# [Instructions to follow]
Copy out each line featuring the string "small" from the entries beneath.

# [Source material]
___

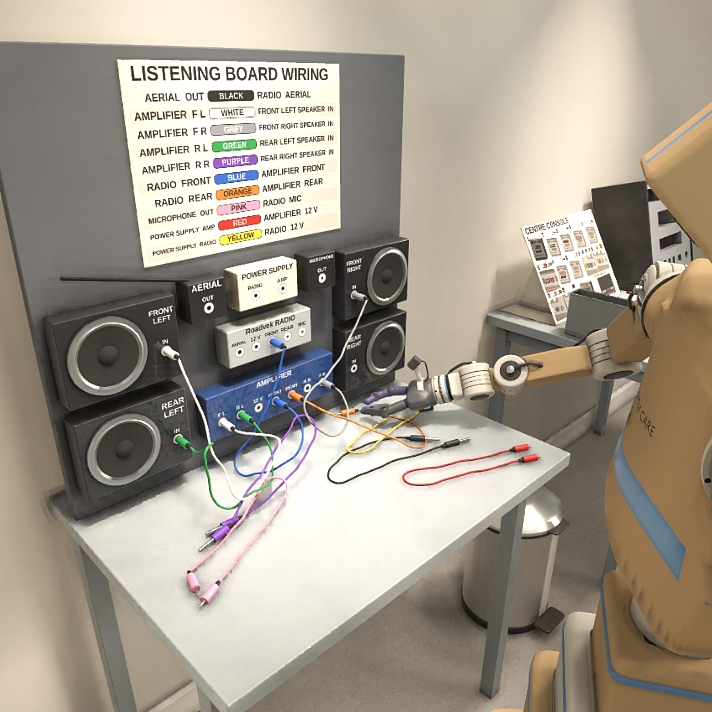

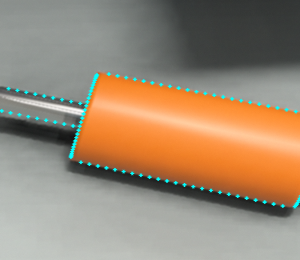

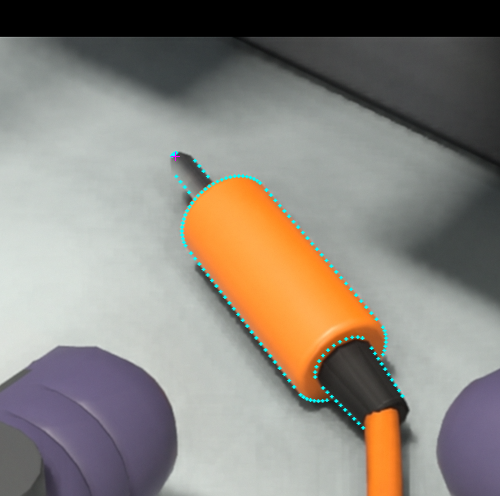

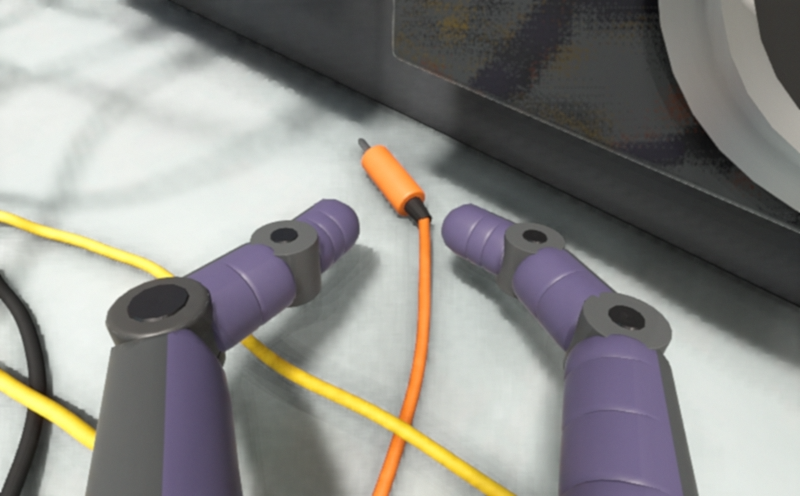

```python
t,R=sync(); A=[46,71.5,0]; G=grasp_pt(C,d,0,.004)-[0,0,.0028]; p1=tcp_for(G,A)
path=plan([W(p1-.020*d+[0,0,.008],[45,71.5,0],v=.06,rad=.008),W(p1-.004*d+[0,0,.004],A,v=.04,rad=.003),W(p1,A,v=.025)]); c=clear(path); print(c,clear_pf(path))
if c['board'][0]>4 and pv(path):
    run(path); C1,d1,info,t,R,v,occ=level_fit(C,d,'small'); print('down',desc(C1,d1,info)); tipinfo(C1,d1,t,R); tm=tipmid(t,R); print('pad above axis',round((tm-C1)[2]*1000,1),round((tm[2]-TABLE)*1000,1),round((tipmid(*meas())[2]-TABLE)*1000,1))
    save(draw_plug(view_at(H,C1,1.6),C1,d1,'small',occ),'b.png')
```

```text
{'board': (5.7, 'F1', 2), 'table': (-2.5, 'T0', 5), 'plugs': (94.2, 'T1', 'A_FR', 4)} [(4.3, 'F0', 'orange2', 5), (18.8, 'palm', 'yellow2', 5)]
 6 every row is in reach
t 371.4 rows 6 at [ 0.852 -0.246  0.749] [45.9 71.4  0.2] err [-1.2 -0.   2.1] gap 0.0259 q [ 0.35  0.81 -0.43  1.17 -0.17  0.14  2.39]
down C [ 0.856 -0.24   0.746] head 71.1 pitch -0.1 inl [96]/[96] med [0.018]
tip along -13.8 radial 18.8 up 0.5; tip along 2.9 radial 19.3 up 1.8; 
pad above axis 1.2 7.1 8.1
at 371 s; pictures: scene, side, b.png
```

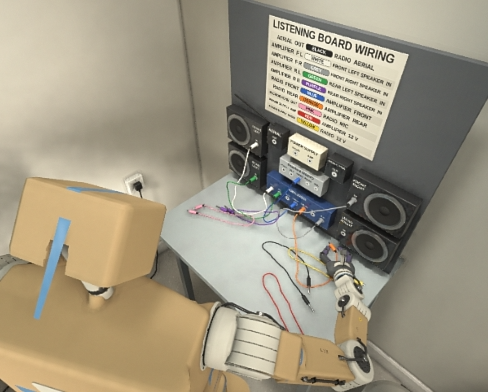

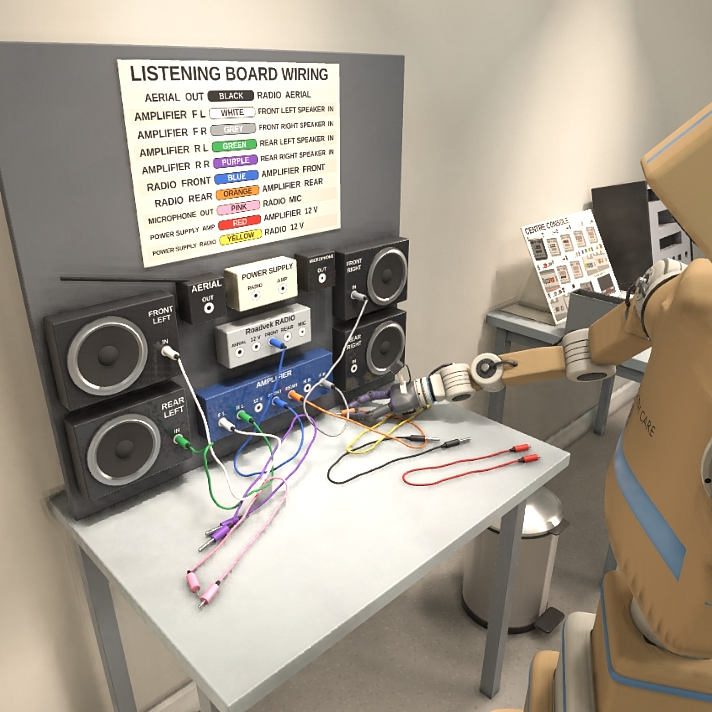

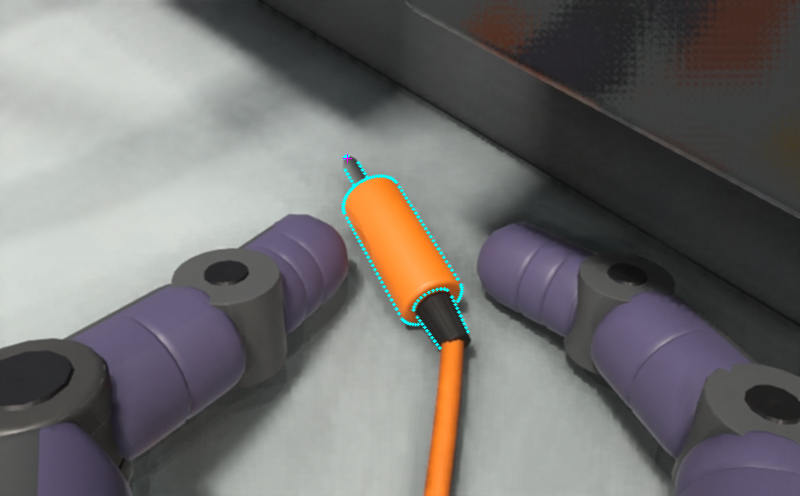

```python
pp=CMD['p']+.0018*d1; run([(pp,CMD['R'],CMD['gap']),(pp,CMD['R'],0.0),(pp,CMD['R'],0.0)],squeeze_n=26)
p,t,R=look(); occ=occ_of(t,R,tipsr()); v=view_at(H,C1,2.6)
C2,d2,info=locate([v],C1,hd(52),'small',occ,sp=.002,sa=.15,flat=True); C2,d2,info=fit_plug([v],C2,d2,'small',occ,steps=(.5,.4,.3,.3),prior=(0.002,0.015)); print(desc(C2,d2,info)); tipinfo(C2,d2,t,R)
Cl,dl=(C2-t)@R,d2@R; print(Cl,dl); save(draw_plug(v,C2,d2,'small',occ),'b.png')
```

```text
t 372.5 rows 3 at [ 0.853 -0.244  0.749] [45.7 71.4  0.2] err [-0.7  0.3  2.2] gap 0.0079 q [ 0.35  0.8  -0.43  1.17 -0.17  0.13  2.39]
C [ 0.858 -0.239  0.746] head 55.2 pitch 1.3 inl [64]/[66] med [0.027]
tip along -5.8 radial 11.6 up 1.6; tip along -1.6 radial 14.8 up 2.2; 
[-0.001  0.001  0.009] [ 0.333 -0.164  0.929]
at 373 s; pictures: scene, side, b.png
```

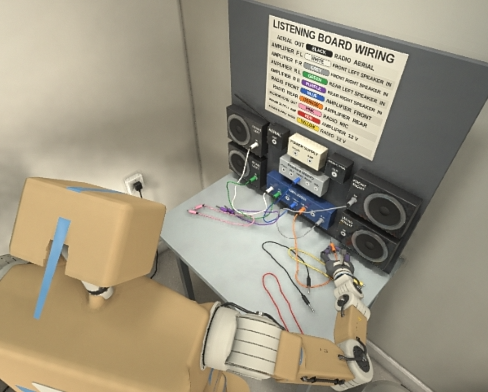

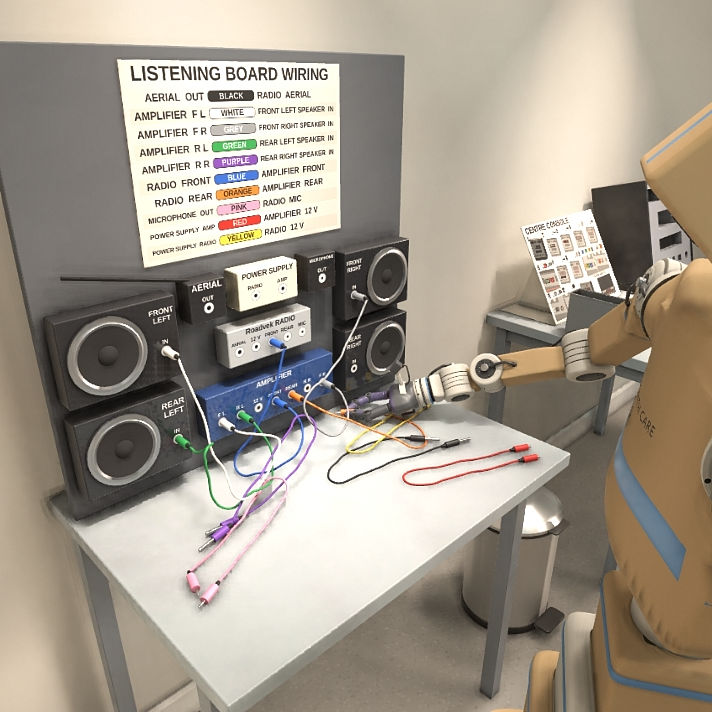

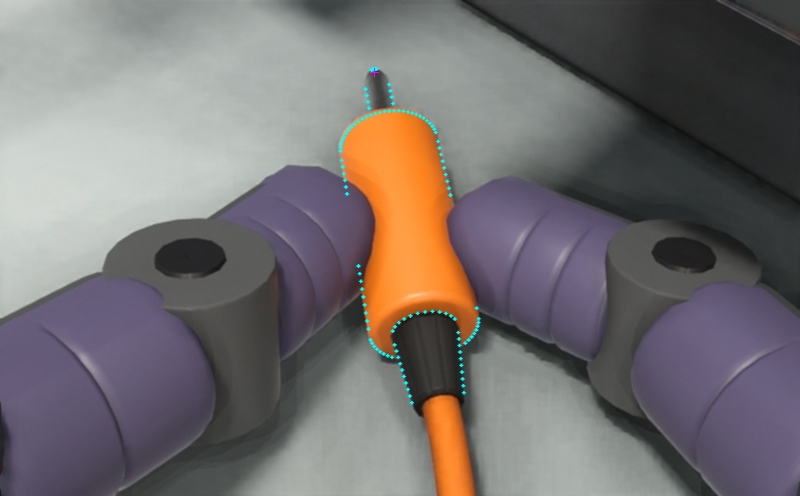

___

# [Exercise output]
    run(path); C1,d1,info,t,R,v,occ=level_fit(C,d,'small'); print('down',desc(C1,d1,info)); tipinfo(C1,d1,t,R); tm=tipmid(t,R); print('pad above axis',round((tm-C1)[2]*1000,1),round((tm[2]-TABLE)*1000,1),round((tipmid(*meas())[2]-TABLE)*1000,1))
    save(draw_plug(view_at(H,C1,1.6),C1,d1,'small',occ),'b.png')
C2,d2,info=locate([v],C1,hd(52),'small',occ,sp=.002,sa=.15,flat=True); C2,d2,info=fit_plug([v],C2,d2,'small',occ,steps=(.5,.4,.3,.3),prior=(0.002,0.015)); print(desc(C2,d2,info)); tipinfo(C2,d2,t,R)
Cl,dl=(C2-t)@R,d2@R; print(Cl,dl); save(draw_plug(v,C2,d2,'small',occ),'b.png')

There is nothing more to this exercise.